One sketch done for Inktober.  I’m happy with it.  Done in public in Princes Street Gardens.  Another step forward.

Coffee Time – 7 October 2016

Coffee with Val and Fred today. Fred was his usual self, but for once, I think I beat him in sketches done, just beat him, but it counts. Val was just Val.

Got some tips from Fred on sketching and gave him some tips on filling up a Kindle. As usual he had some CDs for me.

In the afternoon I went for a drive looking for photos. That’s where the landscape came from. Also, I got a sketch done. Previously, I’d started, then aborted a sketch of Auchinstarry Quarry. Then I started the drawing of the house. It was meant to be a preliminary sketch, but as I worked on it, it became firmer and more detailed and finally it was the sketch. Unfortunately, it was on the same page as the aborted sketch. That’s what the Tippex covers. In future I won’t skimp on paper. It’s the cheapest part of the sketching process and it is stupid to skimp. Learn by your mistakes I was told. That said, I remember reading that only fools learn by their own mistakes, wise men by the mistakes of others. Be wise.

Scamp’s out at a Witches Glam Night. No Halloween this year, it’s been brought forward and it’s a Glam Night instead. That leaves me with a half bottle of wine, three bottles of beer and an almost full bottle of whisky. That should do for tonight!

Heading somewhere that sells tea tomorrow. Long Leaf tea, not the floor sweepings I got last week.

Robin – 6 October 2016

Went out for lunch today at Vecchia Bologna today. It seems that the restaurant has dropped the Vecchia part. It’s now just Restaurant Bologna. Vecchia must be too old fashioned 😉 Lunch was the usual excellent quality. I had the pate and Spaghetti del Chef. Scamp had mussels and the spaghetti. Scamp drove today, which was great because I could watch what was passing the side window instead of being totally focused on the car in front. Saw some more of these hay bales disguised as figures. Today’s was on the Carse of Stirling and they were made into a cow and a wee man. It looks like they are all made by Young Farmers. Unfortunately, I forgot I wasn’t driving and didn’t take a photo.
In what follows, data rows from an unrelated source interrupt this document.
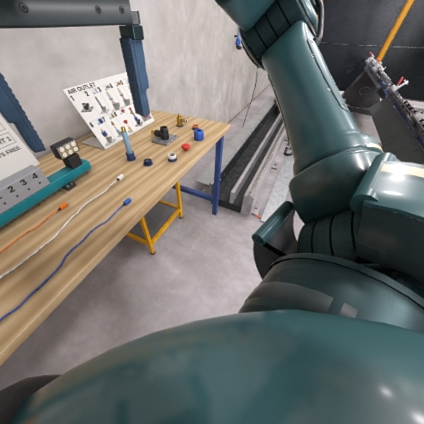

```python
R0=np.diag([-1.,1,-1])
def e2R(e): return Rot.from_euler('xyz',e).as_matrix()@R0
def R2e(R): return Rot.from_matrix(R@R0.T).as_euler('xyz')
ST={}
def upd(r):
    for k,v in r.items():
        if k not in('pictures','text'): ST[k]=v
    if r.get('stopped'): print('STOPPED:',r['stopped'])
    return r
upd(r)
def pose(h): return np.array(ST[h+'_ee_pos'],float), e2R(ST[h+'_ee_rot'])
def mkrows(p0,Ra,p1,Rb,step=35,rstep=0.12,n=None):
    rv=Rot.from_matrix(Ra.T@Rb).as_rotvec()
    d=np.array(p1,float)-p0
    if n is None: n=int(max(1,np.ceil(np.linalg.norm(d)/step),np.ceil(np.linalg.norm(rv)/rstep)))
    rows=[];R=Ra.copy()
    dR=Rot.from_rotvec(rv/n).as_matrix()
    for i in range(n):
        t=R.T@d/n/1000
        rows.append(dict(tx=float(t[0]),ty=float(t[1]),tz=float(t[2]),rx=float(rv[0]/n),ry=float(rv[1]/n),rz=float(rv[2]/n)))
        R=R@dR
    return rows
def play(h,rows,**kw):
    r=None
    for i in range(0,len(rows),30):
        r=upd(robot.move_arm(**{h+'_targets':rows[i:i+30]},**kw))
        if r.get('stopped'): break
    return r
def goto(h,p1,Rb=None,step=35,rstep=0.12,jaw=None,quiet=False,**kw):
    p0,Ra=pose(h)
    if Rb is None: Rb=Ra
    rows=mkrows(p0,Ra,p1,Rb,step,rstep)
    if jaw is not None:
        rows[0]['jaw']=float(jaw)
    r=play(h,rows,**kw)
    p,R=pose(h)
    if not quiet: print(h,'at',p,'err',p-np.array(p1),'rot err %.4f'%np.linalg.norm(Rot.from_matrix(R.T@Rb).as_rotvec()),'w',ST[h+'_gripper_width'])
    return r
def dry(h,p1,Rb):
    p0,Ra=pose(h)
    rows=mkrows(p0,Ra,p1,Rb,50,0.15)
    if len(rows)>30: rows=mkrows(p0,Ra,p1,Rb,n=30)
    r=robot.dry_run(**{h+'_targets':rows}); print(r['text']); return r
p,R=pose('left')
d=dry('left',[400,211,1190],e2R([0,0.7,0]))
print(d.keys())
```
Today’s photo was taken much earlier in the morning when I spotted this wee robin queueing for its breakfast. I’d taken a few photos when he turned and caught the light, showing off the texture of its feathers.

Today I tore up the oil painting I’d done the other day. It just didn’t work tonally, on a colour basis or in terms of composition. So, basically it was crap. It had to go. However, it had performed its function of getting that landscape out of my head.

Which brings me to today’s sketch which is in absolute contrast to yesterday’s. Today’s was a detailed sketch with no attempt to record the image in my head and reproduce it on paper which is what blind drawing is all about. I’d originally intended to draw part of Doune Castle for today’s Inktober, but decided on something a bit simpler. Doune Castle is still on the list of things to sketch. I like buildings. N D’Ag posted an interesting YouTube video on Facebook on how to draw two point perspective and I may try that out some time.

I was a bit better organised today and got most of the heavy lifting completed early, which means I may go to be on the same day I got up … maybe.

Weather was lovely today with lots of bright sunshine. Looks like more of the same tomorrow with a little more cloud, just a little.